16323.jpg25 July 1981, Hamilton's Rugby Park was the scene of the mass demonstration and protest of the Springbok Tour in New Zealand

If you type Springbok Tour, 1981 into the Waikato Museum database, you get 229 results. 229 objects that represent the tour that ripped the nation apart. Over 150,000 Kiwis took part in mass demonstrations and protests against the tour, believing that to play sport with South Africa was to condone the abhorrent practice of Apartheid. Hundreds of thousands of others were angry about this unwelcome intrusion of politics in sport, believing that the two issues were entirely separate. A potent cocktail of passionate protestors and feverish fans bubbled furiously during the 56-day tour, separated only by the thin blue line. This passion and fury, and realisation that they were a part of history, led to a lot of donations to the Waikato Museum.

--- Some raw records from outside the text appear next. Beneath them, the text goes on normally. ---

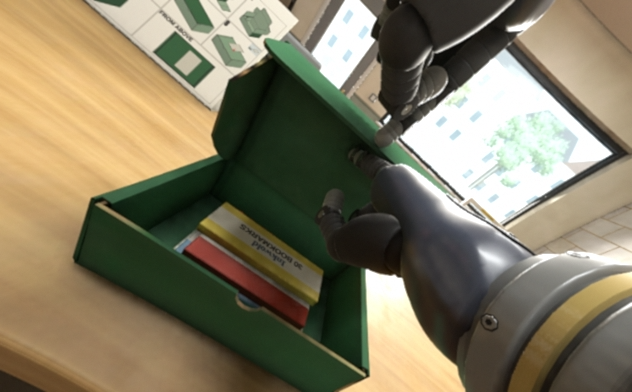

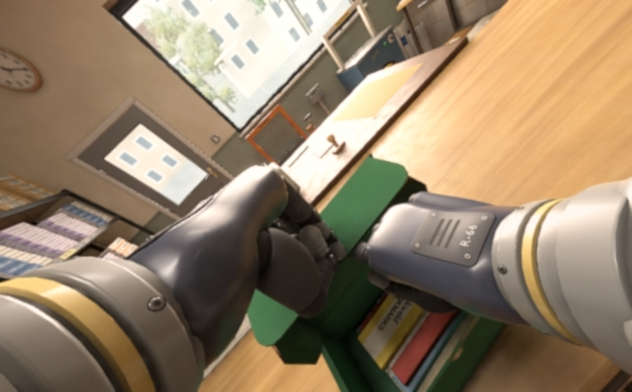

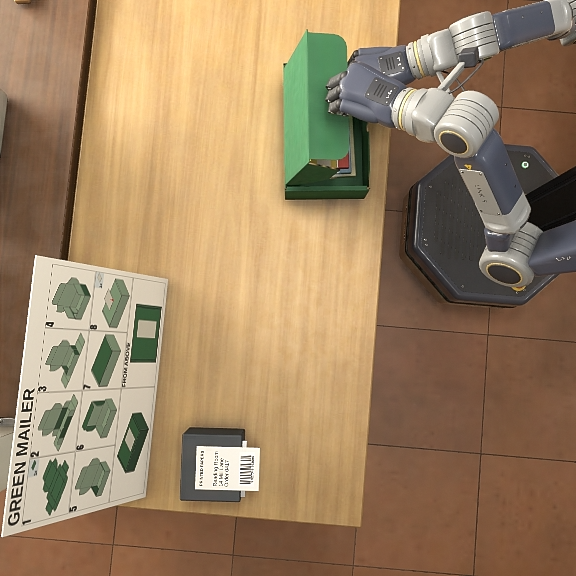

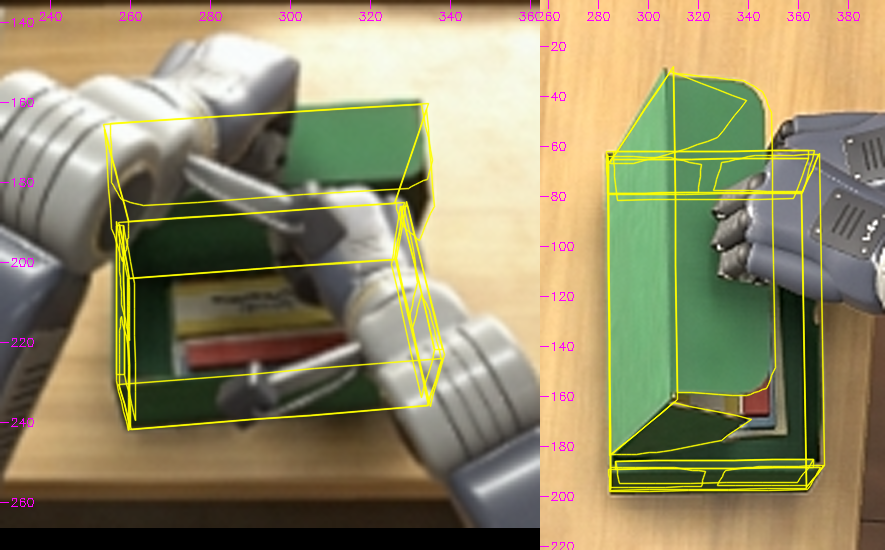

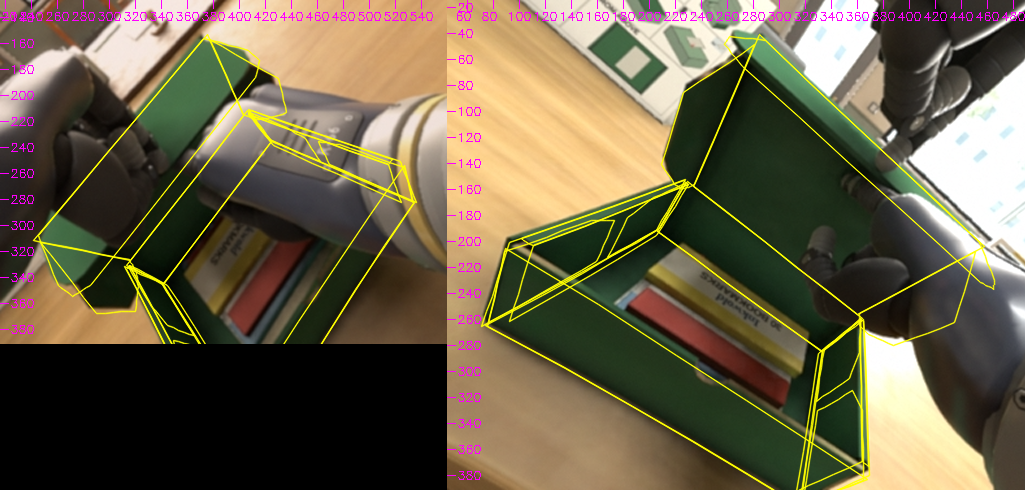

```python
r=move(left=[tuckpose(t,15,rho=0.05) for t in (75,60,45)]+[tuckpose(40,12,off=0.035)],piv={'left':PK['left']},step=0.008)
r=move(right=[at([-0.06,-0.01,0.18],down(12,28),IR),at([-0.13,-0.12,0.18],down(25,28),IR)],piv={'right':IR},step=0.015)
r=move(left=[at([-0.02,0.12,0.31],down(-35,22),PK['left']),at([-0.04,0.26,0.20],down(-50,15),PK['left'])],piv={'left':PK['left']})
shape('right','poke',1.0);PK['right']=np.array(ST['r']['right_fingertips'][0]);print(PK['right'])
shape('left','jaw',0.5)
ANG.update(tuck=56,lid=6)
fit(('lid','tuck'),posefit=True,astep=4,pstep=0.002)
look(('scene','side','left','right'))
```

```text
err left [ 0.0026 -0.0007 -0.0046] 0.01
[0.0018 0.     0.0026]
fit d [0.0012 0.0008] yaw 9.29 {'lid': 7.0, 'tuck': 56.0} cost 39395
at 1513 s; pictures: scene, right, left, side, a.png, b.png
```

Scrolling through the list you see scores of photos from the infamous Rugby Park match, which was cancelled on July 25, 1981. Photographs from Kees Sprengers, John Mercer, Geoff Short, and Peter Black record the stalwart protestors, the angry fans, the strained police. The snapshots record violence and hatred, and it is hard to believe that this was Hamilton. Jeni Palmer remembers her father turning on the TV to watch the game, and being absolutely riveted by the events at Rugby Park; I just couldn't believe that this was Hamilton.

The collection also preserves dozens of protest posters. Some are glossy numbers 'Apartheid is pronounced Apart HATE', others have been scrawled in vivid 'Assemble at Knox Street, July 3rd, 6.45 pm'. People often think that something has to be old, to be important in a museum collection. But the majority of these posters were donated or purchased only a few years after the tumultuous protests in Hamilton. There was a realisation even during the tour, that this was a defining moment in Hamilton's history. Other posters include 'Springbok, the big white lie', with a large springbok head and swastika, 'Stop the bloody tour' and 'National Days of Shame - Gisborne and Hamilton'.

Protest badges, arm bands, letters and pamphlets are also part of the Springbok collection, as is a typed song sheet with familiar tunes, such as Skip to my loo and Blowing in the wind, with new lyrics. To the tune of the Hokey Pokey: You put your batons in, you put your batons out, you put your batons in and you shake them all about. A little bit of violence, that's what you like, that's what it's all about! The chorus of course was changed to do the pokey pokey, in reference to the new long batons which were introduced during the tour. Other songs call on Maori to get up and fight for your rights. Indeed for many the protests during the tour transcended the issue of Apartheid. They were about accusations of an inherent racism in our own society, and our own unresolved colonial past.

A chest protector was one of the 229 objects that caught my eye. I expected something plastic, firm and steady. But carefully wrapped in tissue was a homemade chest protector, 8 thick cardboard rolls glued together, wrapped in cardboard with a piece of rag to tie it around the back. It would have no value in any overseas institution, but the chest protector, fashioned merely from cardboard, will remain in the Waikato Museum collection as part of our history, and the 1981 tour story.